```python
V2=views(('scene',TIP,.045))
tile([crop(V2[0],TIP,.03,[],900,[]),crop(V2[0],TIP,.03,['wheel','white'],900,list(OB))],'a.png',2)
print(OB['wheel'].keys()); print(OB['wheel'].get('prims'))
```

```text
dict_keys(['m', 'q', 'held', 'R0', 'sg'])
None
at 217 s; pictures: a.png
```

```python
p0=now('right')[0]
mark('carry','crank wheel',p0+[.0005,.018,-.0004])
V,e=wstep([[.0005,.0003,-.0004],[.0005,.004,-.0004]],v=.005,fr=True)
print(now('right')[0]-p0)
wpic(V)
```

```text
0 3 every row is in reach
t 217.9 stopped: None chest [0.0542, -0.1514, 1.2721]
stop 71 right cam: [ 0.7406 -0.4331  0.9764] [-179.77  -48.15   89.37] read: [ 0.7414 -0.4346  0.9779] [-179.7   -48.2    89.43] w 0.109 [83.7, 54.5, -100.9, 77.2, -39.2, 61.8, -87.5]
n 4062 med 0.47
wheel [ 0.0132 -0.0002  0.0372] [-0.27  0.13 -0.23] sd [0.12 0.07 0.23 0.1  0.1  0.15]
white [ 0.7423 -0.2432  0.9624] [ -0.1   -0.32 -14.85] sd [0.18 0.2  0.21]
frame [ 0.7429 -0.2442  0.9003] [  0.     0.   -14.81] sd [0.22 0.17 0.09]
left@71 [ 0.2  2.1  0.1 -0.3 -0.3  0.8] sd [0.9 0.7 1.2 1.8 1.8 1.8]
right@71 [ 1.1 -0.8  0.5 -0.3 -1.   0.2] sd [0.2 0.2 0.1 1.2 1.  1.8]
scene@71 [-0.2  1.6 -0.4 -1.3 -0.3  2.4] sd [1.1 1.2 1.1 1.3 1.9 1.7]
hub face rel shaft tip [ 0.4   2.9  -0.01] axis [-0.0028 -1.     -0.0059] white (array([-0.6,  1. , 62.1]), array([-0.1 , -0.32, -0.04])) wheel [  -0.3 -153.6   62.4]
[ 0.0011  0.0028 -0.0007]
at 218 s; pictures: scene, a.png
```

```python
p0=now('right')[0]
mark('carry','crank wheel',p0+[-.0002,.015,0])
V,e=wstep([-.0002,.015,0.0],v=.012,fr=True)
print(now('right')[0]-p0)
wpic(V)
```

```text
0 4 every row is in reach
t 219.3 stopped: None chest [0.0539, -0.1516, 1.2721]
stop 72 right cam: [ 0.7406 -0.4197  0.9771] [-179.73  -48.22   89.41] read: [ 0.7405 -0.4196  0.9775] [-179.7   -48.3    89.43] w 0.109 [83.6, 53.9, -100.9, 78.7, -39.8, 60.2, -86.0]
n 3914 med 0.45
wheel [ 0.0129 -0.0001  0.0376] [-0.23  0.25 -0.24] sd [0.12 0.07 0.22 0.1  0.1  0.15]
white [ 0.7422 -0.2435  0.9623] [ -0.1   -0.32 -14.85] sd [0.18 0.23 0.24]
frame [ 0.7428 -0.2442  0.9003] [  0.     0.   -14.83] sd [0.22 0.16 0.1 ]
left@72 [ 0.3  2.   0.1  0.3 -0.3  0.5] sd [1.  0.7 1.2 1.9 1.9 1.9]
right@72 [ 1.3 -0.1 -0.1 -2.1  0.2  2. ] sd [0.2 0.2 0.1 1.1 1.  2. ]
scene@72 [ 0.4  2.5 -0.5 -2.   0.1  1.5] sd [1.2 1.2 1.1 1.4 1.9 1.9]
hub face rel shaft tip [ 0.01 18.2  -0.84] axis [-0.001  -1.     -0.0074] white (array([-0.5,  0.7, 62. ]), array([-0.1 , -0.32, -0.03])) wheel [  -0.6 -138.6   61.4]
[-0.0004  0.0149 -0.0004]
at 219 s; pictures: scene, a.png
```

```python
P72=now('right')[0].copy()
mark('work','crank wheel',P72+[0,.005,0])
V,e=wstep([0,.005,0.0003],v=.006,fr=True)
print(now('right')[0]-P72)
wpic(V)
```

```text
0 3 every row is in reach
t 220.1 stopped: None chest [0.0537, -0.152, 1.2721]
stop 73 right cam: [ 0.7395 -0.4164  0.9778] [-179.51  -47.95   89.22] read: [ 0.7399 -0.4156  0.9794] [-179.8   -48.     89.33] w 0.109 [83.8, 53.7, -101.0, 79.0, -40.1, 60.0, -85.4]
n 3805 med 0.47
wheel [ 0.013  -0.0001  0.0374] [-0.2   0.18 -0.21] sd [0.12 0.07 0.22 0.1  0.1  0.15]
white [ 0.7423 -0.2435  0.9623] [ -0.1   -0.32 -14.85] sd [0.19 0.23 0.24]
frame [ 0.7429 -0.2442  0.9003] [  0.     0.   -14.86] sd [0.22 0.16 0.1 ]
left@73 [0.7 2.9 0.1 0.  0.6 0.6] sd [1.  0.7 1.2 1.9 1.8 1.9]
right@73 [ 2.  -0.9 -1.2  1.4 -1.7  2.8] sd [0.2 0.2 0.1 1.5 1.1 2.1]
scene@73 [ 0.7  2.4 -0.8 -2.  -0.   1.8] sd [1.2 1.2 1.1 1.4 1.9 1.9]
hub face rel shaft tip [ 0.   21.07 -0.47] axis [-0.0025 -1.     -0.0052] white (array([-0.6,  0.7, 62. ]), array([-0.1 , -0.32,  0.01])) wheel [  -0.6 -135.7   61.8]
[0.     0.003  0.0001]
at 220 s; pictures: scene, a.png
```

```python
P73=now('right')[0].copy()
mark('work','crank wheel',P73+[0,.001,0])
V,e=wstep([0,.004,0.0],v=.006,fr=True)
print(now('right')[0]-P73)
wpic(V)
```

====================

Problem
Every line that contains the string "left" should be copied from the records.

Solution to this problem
left@71 [ 0.2  2.1  0.1 -0.3 -0.3  0.8] sd [0.9 0.7 1.2 1.8 1.8 1.8]
left@72 [ 0.3  2.   0.1  0.3 -0.3  0.5] sd [1.  0.7 1.2 1.9 1.9 1.9]
left@73 [0.7 2.9 0.1 0.  0.6 0.6] sd [1.  0.7 1.2 1.9 1.8 1.9]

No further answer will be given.